The European Commission chief has said he regrets not intervening in Britain’s 2016 EU referendum, claiming Brussels could have ‘destroyed the lies’ which supposedly led to Brexit.

Speaking in the Belgian capital on Monday, Jean-Claude Juncker said that the UK’s then Prime Minister David Cameron was wrong to have warned Eurocrats against meddling in the EU referendum campaign.

“It was a mistake [for Brussels] not to intervene and not to interfere, because we would have been the only ones to destroy the lies that were circulated round,” he told a news conference, adding: “I was wrong to be silent at an important moment.”

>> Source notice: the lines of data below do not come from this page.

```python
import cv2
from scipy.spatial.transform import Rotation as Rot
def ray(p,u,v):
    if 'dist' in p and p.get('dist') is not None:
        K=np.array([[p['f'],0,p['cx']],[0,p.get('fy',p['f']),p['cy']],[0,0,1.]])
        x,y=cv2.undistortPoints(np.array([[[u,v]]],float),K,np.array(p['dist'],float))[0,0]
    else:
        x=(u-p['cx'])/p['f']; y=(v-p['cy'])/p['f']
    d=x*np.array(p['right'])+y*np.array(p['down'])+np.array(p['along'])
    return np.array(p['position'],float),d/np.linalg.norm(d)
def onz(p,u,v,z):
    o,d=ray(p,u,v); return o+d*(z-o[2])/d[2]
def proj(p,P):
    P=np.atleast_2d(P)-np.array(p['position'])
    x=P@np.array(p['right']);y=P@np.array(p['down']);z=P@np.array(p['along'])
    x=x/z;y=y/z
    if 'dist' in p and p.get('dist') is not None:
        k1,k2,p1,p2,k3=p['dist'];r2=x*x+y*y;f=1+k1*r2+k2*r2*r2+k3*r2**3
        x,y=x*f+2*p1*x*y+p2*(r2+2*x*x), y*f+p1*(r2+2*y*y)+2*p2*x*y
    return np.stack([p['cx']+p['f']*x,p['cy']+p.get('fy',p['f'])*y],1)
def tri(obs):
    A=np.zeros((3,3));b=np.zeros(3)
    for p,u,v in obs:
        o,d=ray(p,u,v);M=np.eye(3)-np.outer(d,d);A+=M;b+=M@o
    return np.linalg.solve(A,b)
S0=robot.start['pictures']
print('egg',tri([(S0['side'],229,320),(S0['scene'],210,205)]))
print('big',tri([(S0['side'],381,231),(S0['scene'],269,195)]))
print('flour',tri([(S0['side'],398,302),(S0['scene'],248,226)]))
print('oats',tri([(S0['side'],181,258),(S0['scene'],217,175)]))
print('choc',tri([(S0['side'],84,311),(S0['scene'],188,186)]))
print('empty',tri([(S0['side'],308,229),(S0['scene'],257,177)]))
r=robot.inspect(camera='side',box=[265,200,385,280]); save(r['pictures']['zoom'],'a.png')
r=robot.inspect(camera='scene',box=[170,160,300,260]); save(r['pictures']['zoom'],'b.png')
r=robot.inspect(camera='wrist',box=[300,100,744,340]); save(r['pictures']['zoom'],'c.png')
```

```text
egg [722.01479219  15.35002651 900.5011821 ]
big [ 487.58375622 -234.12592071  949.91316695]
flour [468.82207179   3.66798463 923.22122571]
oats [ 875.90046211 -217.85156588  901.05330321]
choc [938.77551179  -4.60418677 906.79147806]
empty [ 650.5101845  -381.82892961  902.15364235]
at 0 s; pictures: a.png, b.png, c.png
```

Cameron’s caution to Juncker and his fellow Commission members during the 2016 campaign came following the largely unimpressed reactions that greeted the then US President Barack Obama’s stepping in to warn that voting for Brexit would send Britain to the “back of the queue” regarding a trade deal. It was later revealed that Obama’s intervention in the Brexit debate was at the express request of Prime Minister Cameron, but was considered to have backfired as British voters objected to being lectured to by a foreign leader.

Juncker, who will be replaced as leader of the EU executive in October, struck a much more neutral tone than have other Eurocrats in recent monthswhen asked about whether he would like to see Brexit cancelled.